Many of us had many experiences. Mostly, these turned out not to be of a divine nature but largely either 'interpreted phenomena', often only sleight of hand, and other illusions and delusions called 'leelas'. Since I have no proper explanation of certain of these undoubtedly extraordinary occurrences, I reserve judgement on their causes and origins and take an agnostic position towards them. I am certain that they arise at least partly through one's own mind - plus intense concentration or strong longings, and not forgetting the 'synchronicities' of the subliminal mind. Having had many paranormal or supra-mental experiences which I cannot deny (however much more acceptable that may be to some), I reserve opinion on the possibility of some kind of post-death survival of certain mental and other attributes and events of a kind some attribute to an etheric medium, though I now consider this more and more unlikely. I am sure that a wide variety of people have had experiences which have not yet been explained by any scientific theories so far developed. However, science is still probably in its relative adolescence! I know well of many kinds of "inner talk experience" - including with aliens, angels, the dead, demons, famous people, mischievous poltergeists and one god, demon or another - which puts Sai Baba's alleged 'appearances' and 'inner communications' in some perspective. Most of these are not what they seem to be, but have rational explanations, as do all manner of such psychic phenomena.

Whatever truthfulness Sathya Sai might have shown, he has certainly proved himself to be an outright liar, self-contradictor, boaster, gigantic self-promoter, and a 'healer' who says he has cured better and faster than any other human being (all unconfirmed by any independent researchers). Yet he is himself physically decrepit that he is unable to walk more than a few staggering steps, is blind in one eye and is failing mentally (he claimed the earth was attracted by his love, which was why he stumbled due to the intense magnetism! But it was just a failing hip joint). He who had the audacity to repeat the adage, "Healer, heal thyself!" What foolishness in those who believe such deceit.

Disaffection: It took a long time before I stumbled on explosive facts about the secretive and largely unapproachable and incommunicative, manipulative person that Sathya Sai Baba really is. I could not find out definitely certain basic things about him that are not told openly until many years had passed (which is also the situation of the great majority of followers). Yet I came to learn of them mostly from V.K. Narasimhan (who died in 2000) and I am still somewhat amazed at how I could have remained so effectively blinded by his whole doubtful set-up for so long. Only because of my belief in his integrity did I manage to entertain much of what he 'teaches' (which I was also aware is nevertheless standard Indian religious fare - often superficial - all taken from a rich tradition). The greatest possible abuse of others is abuse of their faith. This I consider among the most serious of the many accusations laid at the door of Sathya Sai Baba.

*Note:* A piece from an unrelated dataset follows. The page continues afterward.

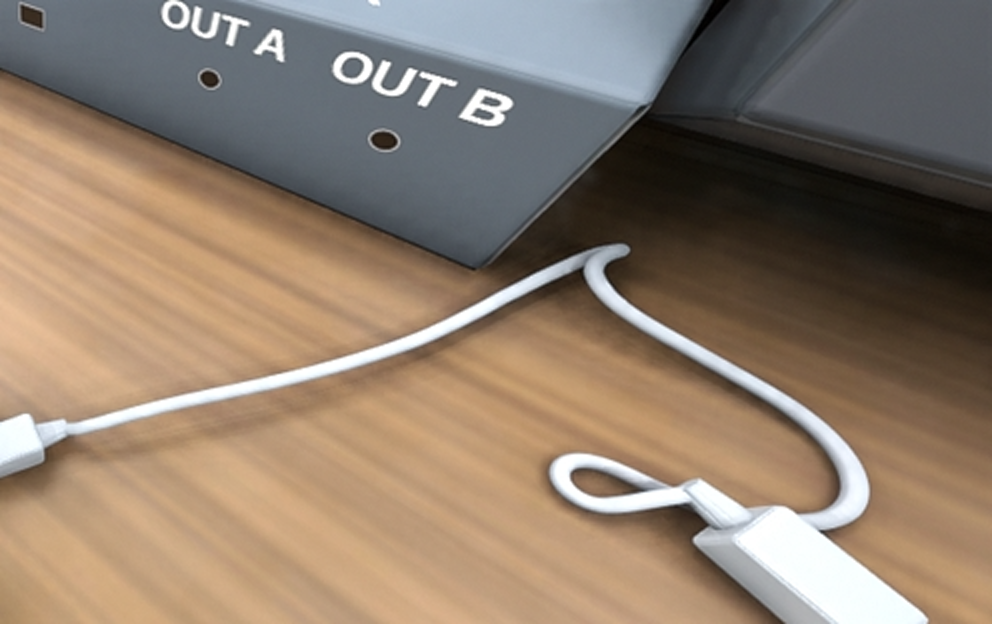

I had to realise that - despite all my faith and best hopes - he is a narcissist and uses many methods or tricks to attract and control people. A person whose charisma and social power (backed up by psychic powers and deep deceptions) had overwhelmed me, as it still does at least a million people. Though hard to see for most people, he has all the qualities of the gifted but unconscionable psychopath, and delusions of grandeur of a megalomaniac dimension. His power complex is also illustratefd well by the constant homosexual abuses as described in various of the allegations. My disillusionment meant that I had to cut away all the redundant ideas about him and superfluous advice that he employs largely to keep people subservient to him, uncritical and entrapped in his movement, whether emotionally, mentally, socially or all of this at once. The rationalisations, lies and often slurs and defamations - also from Sathya Sai himself - speak loudly for themselves. This is indeed a threadbare 'God Almighty'!